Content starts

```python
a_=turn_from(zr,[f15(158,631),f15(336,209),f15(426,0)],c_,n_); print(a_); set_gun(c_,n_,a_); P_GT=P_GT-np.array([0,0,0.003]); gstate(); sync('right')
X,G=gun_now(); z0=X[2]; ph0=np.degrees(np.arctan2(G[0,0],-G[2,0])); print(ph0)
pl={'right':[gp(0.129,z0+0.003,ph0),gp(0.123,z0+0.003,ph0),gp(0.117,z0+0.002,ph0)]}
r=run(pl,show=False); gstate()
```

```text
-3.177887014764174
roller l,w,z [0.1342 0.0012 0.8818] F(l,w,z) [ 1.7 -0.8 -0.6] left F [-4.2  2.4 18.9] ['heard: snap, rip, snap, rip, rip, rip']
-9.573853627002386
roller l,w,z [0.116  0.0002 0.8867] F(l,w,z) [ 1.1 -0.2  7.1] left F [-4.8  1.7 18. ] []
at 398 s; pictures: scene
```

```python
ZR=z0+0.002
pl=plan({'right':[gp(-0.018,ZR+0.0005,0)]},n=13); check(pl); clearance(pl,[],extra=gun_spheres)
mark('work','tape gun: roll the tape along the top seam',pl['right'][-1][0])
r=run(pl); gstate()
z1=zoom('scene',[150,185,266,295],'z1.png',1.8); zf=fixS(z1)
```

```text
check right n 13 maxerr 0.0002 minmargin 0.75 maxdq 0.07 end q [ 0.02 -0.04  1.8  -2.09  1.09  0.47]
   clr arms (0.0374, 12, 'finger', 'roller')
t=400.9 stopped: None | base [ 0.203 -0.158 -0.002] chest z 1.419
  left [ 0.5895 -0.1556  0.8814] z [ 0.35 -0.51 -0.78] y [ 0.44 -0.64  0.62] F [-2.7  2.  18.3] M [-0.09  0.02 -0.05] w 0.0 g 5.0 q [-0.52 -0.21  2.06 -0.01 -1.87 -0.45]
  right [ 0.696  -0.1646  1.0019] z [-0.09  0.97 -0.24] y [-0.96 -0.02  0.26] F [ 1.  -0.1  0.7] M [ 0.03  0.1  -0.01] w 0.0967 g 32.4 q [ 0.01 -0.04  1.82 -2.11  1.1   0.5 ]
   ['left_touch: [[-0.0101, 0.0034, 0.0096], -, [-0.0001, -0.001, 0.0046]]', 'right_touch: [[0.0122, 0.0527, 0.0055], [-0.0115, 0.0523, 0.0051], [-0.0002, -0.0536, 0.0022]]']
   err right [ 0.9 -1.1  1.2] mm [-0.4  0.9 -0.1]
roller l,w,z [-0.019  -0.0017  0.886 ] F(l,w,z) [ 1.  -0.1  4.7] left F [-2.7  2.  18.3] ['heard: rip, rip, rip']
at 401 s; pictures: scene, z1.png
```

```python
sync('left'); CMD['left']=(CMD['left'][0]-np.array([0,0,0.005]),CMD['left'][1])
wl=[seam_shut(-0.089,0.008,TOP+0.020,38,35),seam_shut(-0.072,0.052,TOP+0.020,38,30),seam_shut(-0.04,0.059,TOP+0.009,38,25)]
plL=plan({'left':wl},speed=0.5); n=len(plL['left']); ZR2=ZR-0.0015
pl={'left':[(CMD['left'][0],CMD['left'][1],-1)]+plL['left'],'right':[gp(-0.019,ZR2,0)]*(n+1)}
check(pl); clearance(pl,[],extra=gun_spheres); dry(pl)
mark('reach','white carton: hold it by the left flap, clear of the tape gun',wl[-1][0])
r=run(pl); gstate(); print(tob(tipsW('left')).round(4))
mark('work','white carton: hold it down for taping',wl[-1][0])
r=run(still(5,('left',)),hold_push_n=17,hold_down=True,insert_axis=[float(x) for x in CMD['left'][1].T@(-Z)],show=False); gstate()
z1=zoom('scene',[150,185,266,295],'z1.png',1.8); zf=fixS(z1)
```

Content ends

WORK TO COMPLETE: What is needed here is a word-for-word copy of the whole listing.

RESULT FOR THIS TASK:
```python
a_=turn_from(zr,[f15(158,631),f15(336,209),f15(426,0)],c_,n_); print(a_); set_gun(c_,n_,a_); P_GT=P_GT-np.array([0,0,0.003]); gstate(); sync('right')
X,G=gun_now(); z0=X[2]; ph0=np.degrees(np.arctan2(G[0,0],-G[2,0])); print(ph0)
pl={'right':[gp(0.129,z0+0.003,ph0),gp(0.123,z0+0.003,ph0),gp(0.117,z0+0.002,ph0)]}
r=run(pl,show=False); gstate()
```

```text
-3.177887014764174
roller l,w,z [0.1342 0.0012 0.8818] F(l,w,z) [ 1.7 -0.8 -0.6] left F [-4.2  2.4 18.9] ['heard: snap, rip, snap, rip, rip, rip']
-9.573853627002386
roller l,w,z [0.116  0.0002 0.8867] F(l,w,z) [ 1.1 -0.2  7.1] left F [-4.8  1.7 18. ] []
at 398 s; pictures: scene
```

```python
ZR=z0+0.002
pl=plan({'right':[gp(-0.018,ZR+0.0005,0)]},n=13); check(pl); clearance(pl,[],extra=gun_spheres)
mark('work','tape gun: roll the tape along the top seam',pl['right'][-1][0])
r=run(pl); gstate()
z1=zoom('scene',[150,185,266,295],'z1.png',1.8); zf=fixS(z1)
```

```text
check right n 13 maxerr 0.0002 minmargin 0.75 maxdq 0.07 end q [ 0.02 -0.04  1.8  -2.09  1.09  0.47]
   clr arms (0.0374, 12, 'finger', 'roller')
t=400.9 stopped: None | base [ 0.203 -0.158 -0.002] chest z 1.419
  left [ 0.5895 -0.1556  0.8814] z [ 0.35 -0.51 -0.78] y [ 0.44 -0.64  0.62] F [-2.7  2.  18.3] M [-0.09  0.02 -0.05] w 0.0 g 5.0 q [-0.52 -0.21  2.06 -0.01 -1.87 -0.45]
  right [ 0.696  -0.1646  1.0019] z [-0.09  0.97 -0.24] y [-0.96 -0.02  0.26] F [ 1.  -0.1  0.7] M [ 0.03  0.1  -0.01] w 0.0967 g 32.4 q [ 0.01 -0.04  1.82 -2.11  1.1   0.5 ]
   ['left_touch: [[-0.0101, 0.0034, 0.0096], -, [-0.0001, -0.001, 0.0046]]', 'right_touch: [[0.0122, 0.0527, 0.0055], [-0.0115, 0.0523, 0.0051], [-0.0002, -0.0536, 0.0022]]']
   err right [ 0.9 -1.1  1.2] mm [-0.4  0.9 -0.1]
roller l,w,z [-0.019  -0.0017  0.886 ] F(l,w,z) [ 1.  -0.1  4.7] left F [-2.7  2.  18.3] ['heard: rip, rip, rip']
at 401 s; pictures: scene, z1.png
```

```python
sync('left'); CMD['left']=(CMD['left'][0]-np.array([0,0,0.005]),CMD['left'][1])
wl=[seam_shut(-0.089,0.008,TOP+0.020,38,35),seam_shut(-0.072,0.052,TOP+0.020,38,30),seam_shut(-0.04,0.059,TOP+0.009,38,25)]
plL=plan({'left':wl},speed=0.5); n=len(plL['left']); ZR2=ZR-0.0015
pl={'left':[(CMD['left'][0],CMD['left'][1],-1)]+plL['left'],'right':[gp(-0.019,ZR2,0)]*(n+1)}
check(pl); clearance(pl,[],extra=gun_spheres); dry(pl)
mark('reach','white carton: hold it by the left flap, clear of the tape gun',wl[-1][0])
r=run(pl); gstate(); print(tob(tipsW('left')).round(4))
mark('work','white carton: hold it down for taping',wl[-1][0])
r=run(still(5,('left',)),hold_push_n=17,hold_down=True,insert_axis=[float(x) for x in CMD['left'][1].T@(-Z)],show=False); gstate()
z1=zoom('scene',[150,185,266,295],'z1.png',1.8); zf=fixS(z1)
```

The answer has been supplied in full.